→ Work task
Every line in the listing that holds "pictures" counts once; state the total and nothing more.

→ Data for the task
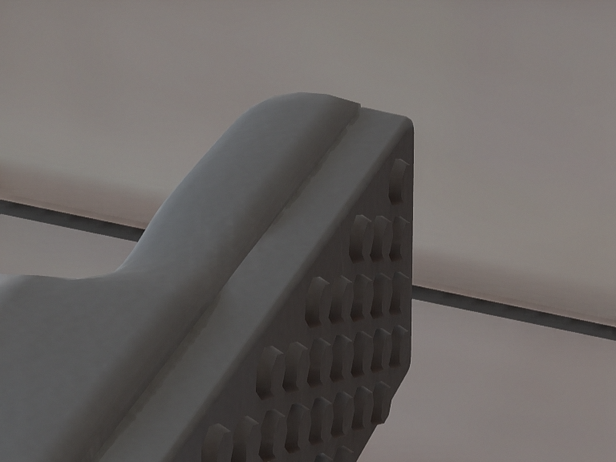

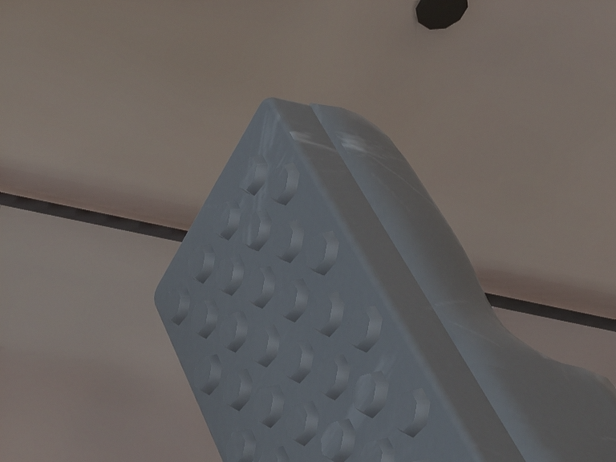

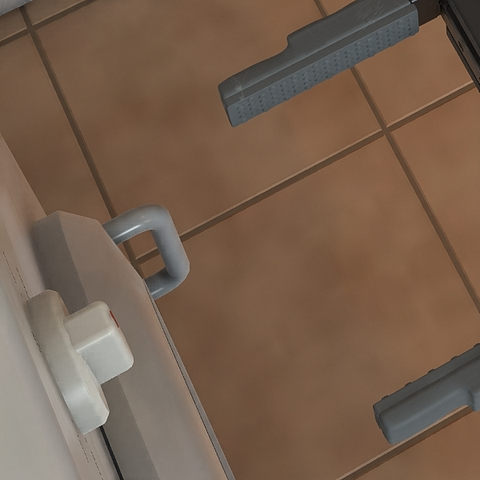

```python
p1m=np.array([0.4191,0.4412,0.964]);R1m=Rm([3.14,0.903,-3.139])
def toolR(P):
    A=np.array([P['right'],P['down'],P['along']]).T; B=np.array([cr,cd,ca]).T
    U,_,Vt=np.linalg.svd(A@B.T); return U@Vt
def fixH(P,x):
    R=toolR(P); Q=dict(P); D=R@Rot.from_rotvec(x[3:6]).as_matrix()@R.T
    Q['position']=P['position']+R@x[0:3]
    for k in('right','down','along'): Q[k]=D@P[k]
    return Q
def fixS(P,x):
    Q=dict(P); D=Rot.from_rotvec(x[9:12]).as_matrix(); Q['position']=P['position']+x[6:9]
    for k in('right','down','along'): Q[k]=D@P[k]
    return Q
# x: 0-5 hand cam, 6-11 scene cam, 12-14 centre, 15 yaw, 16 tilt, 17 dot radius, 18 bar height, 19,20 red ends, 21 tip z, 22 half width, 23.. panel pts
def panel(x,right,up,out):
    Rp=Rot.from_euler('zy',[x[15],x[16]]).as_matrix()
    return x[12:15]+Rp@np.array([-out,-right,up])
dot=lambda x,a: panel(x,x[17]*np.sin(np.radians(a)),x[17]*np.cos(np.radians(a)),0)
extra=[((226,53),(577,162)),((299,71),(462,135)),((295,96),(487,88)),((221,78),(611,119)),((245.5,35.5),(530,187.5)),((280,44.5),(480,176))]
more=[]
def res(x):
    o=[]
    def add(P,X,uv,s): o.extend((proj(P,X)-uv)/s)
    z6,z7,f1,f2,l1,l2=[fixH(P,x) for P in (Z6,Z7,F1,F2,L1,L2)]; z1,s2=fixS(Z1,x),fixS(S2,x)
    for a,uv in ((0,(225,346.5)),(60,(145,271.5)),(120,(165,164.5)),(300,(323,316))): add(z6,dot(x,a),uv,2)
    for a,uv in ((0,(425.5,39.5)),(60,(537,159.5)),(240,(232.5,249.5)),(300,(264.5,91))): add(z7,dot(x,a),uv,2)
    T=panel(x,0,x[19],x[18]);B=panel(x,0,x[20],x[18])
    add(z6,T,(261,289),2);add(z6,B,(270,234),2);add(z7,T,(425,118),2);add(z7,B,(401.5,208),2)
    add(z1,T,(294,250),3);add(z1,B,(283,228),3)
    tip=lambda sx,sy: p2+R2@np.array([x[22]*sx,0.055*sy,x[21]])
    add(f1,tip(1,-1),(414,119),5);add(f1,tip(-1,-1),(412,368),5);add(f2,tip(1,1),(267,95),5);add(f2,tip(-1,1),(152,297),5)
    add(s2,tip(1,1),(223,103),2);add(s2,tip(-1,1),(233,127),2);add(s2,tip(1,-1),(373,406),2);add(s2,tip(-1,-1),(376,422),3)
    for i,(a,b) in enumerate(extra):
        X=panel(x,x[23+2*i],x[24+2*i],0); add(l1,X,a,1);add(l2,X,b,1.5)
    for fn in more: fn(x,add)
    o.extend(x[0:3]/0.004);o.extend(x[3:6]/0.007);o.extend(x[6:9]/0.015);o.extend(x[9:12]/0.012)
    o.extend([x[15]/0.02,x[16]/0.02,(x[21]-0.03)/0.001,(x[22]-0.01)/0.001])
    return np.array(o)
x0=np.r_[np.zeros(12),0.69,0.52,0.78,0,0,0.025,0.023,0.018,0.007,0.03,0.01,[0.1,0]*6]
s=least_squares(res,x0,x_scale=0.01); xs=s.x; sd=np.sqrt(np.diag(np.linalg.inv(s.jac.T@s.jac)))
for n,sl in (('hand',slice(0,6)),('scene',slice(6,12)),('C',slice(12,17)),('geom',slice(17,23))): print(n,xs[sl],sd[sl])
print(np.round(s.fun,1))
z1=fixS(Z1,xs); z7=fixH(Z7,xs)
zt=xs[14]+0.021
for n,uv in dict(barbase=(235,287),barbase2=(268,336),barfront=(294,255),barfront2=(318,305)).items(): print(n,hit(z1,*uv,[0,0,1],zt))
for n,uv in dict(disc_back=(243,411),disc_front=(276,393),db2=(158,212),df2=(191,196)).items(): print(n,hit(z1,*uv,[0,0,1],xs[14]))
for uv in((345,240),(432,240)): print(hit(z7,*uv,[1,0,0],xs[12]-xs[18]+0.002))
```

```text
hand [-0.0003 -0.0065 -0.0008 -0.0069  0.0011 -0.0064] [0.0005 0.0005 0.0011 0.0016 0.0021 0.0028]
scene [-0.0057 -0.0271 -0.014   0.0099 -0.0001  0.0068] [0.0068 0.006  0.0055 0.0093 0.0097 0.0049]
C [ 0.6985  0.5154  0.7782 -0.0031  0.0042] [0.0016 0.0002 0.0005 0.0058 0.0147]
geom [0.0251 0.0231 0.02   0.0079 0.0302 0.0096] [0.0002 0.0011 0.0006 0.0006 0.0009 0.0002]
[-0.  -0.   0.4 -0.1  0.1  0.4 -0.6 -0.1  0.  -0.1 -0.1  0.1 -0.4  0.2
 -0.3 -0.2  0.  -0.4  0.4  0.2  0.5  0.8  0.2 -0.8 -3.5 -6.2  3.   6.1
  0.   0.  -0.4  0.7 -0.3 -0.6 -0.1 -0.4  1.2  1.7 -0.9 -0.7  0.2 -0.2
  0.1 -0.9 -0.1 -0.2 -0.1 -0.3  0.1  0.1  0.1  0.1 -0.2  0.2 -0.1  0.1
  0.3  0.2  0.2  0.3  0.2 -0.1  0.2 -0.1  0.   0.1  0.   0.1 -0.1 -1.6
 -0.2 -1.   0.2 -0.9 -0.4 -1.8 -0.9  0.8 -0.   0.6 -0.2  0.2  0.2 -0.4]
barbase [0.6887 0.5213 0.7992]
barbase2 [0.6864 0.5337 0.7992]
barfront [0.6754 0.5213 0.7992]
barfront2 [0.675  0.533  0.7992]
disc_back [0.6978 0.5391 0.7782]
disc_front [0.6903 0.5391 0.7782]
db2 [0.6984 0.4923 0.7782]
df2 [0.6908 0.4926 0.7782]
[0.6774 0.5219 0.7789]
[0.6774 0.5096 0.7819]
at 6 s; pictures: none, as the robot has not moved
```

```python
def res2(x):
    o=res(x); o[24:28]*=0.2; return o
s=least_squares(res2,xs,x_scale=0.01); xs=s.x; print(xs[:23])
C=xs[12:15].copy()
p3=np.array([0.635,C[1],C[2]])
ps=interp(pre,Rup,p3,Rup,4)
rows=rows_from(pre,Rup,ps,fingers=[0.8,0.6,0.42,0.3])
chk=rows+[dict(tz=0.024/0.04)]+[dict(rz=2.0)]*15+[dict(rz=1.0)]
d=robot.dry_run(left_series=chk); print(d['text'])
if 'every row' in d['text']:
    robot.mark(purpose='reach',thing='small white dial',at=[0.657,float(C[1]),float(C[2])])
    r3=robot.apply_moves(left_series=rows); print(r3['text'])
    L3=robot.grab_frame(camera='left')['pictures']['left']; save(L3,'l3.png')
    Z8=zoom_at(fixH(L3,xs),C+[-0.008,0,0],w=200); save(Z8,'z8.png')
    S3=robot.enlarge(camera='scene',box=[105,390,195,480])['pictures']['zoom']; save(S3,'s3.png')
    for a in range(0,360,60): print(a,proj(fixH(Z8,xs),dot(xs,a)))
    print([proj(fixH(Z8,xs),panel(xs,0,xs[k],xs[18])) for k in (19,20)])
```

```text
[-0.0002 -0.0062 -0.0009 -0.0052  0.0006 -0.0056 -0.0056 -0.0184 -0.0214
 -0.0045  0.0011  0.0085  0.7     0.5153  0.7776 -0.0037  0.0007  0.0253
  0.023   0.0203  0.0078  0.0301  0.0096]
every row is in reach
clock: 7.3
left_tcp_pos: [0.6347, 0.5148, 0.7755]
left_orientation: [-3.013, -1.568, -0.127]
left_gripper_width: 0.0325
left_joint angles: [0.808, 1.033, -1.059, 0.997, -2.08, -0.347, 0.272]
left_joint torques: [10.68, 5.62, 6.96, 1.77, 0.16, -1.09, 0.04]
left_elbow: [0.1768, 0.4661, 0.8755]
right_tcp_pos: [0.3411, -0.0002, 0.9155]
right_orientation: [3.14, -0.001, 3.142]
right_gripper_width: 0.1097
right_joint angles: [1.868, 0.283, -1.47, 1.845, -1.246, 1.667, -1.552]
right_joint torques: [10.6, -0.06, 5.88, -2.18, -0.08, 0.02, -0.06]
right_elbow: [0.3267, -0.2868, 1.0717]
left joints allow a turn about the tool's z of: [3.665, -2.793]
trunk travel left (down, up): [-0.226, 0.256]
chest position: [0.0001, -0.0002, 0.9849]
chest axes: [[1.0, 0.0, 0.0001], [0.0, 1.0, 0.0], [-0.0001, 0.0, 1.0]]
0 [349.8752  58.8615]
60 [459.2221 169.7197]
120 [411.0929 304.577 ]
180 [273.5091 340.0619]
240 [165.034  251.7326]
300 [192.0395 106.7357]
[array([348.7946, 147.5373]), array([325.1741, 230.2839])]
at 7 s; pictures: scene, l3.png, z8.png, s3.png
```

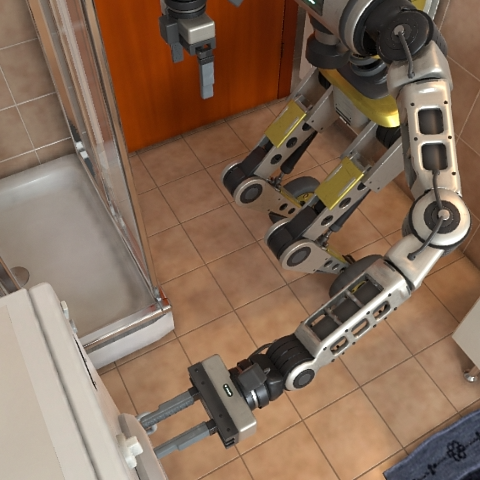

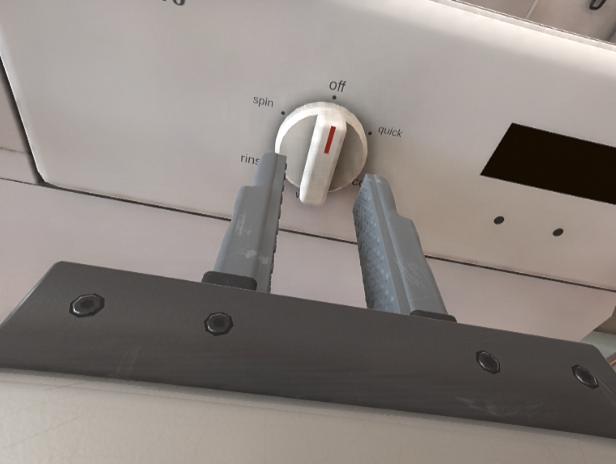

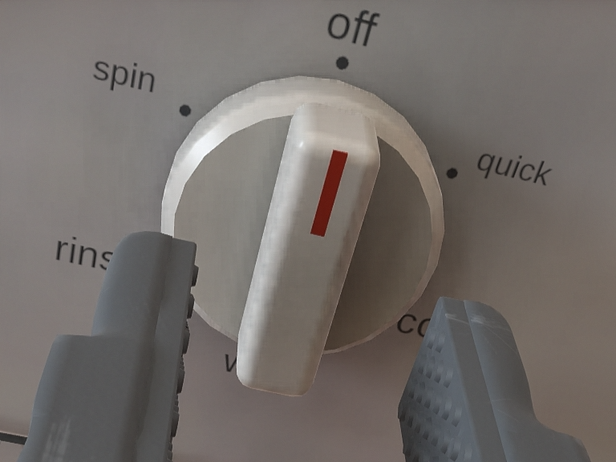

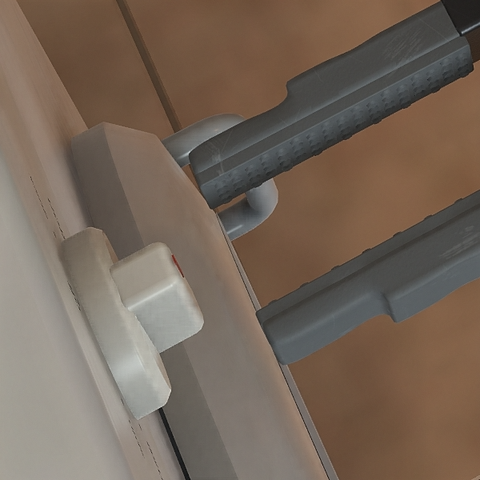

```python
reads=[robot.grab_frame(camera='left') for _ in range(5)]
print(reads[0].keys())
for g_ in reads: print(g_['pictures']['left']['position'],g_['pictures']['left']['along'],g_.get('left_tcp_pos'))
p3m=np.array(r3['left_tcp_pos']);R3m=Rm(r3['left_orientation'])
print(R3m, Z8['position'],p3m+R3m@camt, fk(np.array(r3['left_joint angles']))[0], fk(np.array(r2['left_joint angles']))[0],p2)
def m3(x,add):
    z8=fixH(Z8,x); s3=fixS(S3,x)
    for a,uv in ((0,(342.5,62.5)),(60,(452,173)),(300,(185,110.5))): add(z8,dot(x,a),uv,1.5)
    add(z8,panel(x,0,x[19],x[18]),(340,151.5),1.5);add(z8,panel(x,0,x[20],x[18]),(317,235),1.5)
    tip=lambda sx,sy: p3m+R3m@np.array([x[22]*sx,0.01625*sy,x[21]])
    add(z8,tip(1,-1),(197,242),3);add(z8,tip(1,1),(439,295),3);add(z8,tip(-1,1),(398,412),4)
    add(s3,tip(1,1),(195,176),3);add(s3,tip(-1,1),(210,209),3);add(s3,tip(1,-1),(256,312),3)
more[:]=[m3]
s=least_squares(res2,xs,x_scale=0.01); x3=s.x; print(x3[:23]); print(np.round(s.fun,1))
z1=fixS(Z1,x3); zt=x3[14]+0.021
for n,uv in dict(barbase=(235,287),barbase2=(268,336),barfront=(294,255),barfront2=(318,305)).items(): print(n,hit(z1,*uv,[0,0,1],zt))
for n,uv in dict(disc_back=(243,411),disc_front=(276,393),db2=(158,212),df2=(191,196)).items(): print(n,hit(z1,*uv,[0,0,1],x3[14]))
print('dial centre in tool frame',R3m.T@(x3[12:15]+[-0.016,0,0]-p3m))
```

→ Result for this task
5